A 10V Battery with internal resistance 1Ω and a 15V battery with internal resistance 0.6Ω are connected in parallel to a voltmeter. What is the closest reading in the voltmeter from the given options?

(A) 11.9V
(B) 13.1V
(C) 24.5V
(D) 12.5V

Answer 1

Hint: Use the Kirchhoff’s voltage law in the circuit to get the required voltage of the voltmeter.
Kirchhoff’s Voltage Law (KVL) is Kirchhoff’s second law that deals with the conservation of energy around a closed circuit path.
This voltage law states that for a closed loop series path the algebraic sum of all the voltages around any closed loop in a circuit is equal to zero.

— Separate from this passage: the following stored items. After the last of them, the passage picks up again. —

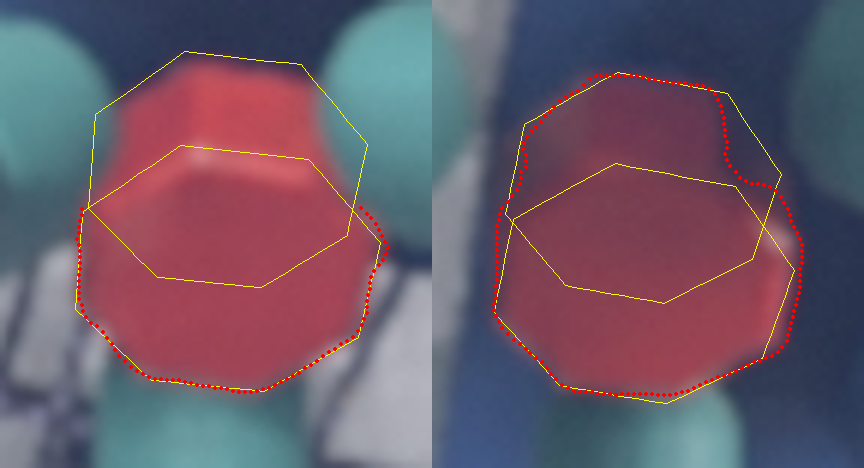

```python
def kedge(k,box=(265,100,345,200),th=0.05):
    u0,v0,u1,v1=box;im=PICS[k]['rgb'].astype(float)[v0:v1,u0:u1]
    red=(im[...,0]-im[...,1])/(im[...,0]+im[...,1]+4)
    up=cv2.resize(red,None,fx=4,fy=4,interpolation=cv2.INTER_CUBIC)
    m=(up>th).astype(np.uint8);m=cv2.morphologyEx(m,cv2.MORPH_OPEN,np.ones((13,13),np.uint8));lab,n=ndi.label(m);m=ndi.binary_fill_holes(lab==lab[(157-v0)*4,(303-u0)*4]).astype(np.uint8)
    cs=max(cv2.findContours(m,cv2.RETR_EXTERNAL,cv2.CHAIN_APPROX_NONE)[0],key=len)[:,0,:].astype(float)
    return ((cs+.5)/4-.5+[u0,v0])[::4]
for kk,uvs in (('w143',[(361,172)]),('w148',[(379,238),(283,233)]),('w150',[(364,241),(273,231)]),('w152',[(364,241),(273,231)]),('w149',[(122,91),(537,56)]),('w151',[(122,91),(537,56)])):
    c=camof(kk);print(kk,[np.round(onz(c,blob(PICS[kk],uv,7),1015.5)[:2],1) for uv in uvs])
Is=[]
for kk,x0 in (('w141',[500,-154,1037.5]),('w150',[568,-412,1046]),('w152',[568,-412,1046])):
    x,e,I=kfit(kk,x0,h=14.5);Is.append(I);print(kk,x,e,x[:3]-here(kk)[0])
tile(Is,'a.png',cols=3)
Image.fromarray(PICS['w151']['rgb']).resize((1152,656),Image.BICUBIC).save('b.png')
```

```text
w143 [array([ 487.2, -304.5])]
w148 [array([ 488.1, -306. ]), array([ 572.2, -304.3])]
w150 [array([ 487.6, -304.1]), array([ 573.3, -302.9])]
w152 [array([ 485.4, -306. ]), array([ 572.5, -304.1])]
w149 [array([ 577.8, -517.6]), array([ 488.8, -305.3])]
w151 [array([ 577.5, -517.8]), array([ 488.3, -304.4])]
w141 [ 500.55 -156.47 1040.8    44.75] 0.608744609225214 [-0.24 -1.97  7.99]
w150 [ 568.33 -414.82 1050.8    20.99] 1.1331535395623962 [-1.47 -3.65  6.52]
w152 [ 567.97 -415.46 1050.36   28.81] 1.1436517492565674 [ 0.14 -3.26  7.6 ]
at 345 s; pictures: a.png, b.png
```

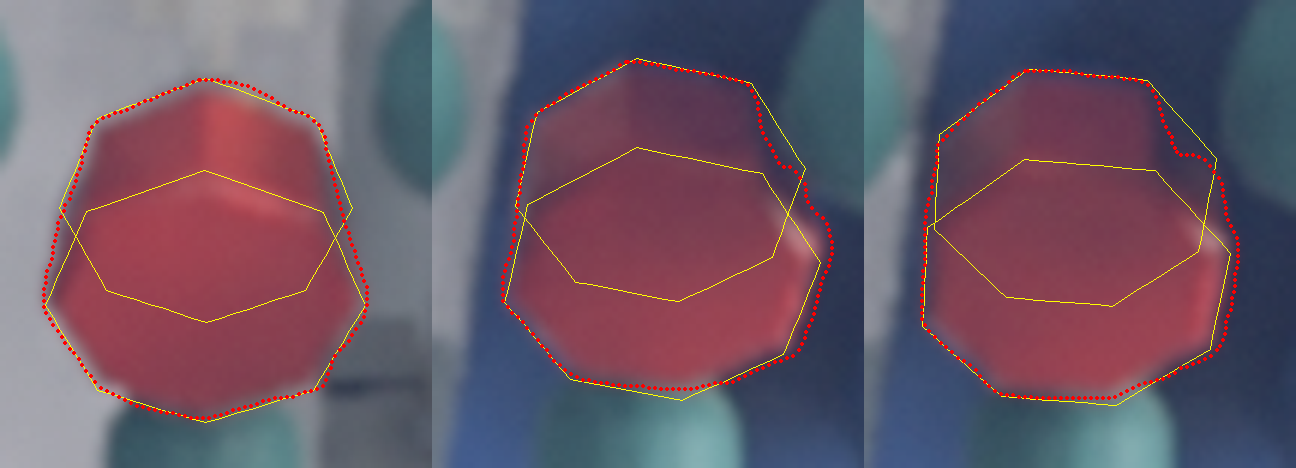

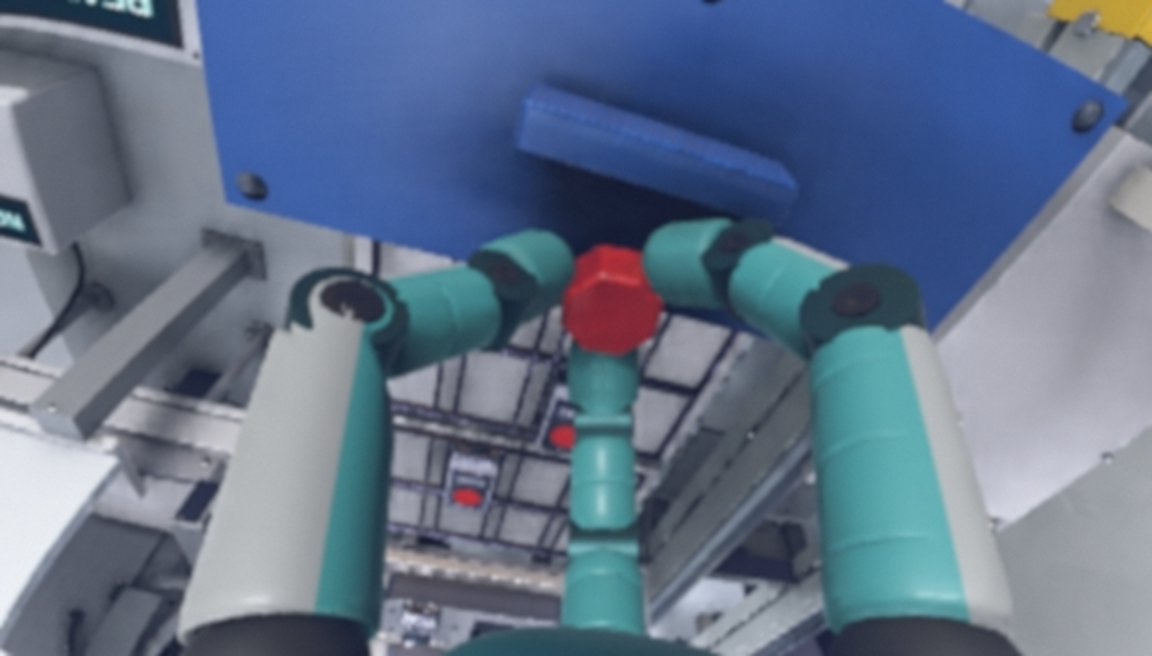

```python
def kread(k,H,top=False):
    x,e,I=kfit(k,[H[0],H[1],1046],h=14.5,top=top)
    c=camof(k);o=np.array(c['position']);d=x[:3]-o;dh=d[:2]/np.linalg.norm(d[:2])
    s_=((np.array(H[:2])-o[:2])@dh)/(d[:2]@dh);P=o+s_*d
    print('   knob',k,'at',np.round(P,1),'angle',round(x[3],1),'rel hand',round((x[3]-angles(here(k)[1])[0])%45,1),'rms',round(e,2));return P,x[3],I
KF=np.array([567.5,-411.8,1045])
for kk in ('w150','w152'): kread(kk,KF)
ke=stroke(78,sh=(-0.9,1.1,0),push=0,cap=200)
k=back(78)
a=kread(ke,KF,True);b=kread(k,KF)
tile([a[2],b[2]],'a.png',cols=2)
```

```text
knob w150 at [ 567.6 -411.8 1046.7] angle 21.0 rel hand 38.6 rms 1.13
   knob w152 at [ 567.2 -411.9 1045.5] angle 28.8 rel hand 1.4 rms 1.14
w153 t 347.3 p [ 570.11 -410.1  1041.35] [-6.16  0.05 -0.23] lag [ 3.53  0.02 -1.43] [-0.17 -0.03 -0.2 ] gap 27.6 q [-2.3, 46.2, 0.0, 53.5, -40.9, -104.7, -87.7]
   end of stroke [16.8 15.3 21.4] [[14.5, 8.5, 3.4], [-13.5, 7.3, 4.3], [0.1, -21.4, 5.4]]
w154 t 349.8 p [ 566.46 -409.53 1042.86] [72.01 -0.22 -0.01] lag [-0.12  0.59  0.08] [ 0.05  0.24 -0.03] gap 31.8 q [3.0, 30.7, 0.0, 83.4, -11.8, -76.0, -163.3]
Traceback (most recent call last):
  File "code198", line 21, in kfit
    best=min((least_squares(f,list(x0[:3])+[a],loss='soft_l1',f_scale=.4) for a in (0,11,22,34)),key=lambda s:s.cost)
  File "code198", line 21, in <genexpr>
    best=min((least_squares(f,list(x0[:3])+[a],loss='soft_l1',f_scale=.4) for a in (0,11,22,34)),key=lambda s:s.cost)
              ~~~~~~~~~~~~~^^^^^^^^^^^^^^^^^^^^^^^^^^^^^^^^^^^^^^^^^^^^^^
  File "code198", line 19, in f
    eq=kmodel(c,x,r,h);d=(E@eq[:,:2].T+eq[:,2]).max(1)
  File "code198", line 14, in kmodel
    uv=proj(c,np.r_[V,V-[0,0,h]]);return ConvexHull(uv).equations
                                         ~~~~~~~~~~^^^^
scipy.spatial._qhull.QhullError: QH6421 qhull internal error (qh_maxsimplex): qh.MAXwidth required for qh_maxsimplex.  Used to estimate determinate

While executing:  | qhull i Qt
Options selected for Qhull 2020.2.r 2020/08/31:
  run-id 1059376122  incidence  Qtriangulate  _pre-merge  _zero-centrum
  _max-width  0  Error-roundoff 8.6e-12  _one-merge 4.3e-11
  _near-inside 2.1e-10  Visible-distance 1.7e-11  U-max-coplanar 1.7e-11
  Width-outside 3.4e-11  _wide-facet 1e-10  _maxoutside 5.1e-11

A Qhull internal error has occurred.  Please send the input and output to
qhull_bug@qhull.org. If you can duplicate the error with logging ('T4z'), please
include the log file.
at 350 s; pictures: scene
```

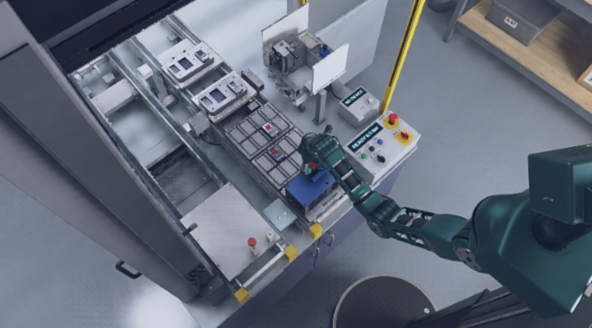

This is because a circuit loop is a closed conducting path so no energy is lost.
In other words the algebraic sum of all the potential differences around the loop must be equal to zero as:
 $ \sum{V}=0 $

Complete step by step answer:

Using Kirchhoff’s Voltage Law in the given circuit we get:
 $ \begin{align}
 &\Rightarrow 15-10-1\cdot i-0.6\cdot i=0 \\
 &\Rightarrow 5-1.6\cdot i=0 \\
 &\Rightarrow 1.6\cdot i=5 \\
 &\Rightarrow i=\dfrac{5}{1.6} \\
 &\Rightarrow i=3.125A \\
\end{align} $
Here the voltmeter reading is given by the potential difference across the lower circuit with 15V battery. So again applying the Kirchhoff’s Voltage Law here we get:
 $ \begin{align}
 &\Rightarrow \Delta V=15-0.6i \\
 &\Rightarrow15-0.6\times 3.125 \\
 &\Rightarrow15-1.875 \\
 &\Rightarrow \Delta V=13.125V \\
\end{align} $
Hence the closest value of the voltmeter reading in the options is (B) 13.1V.

Note:
While applying the KVL, always use the correct sign of conventions for the voltage of each resistor to avoid mistakes. The term “algebraic sum” in the voltage law means to take into account the polarities and signs of the sources and voltage drops around the loop.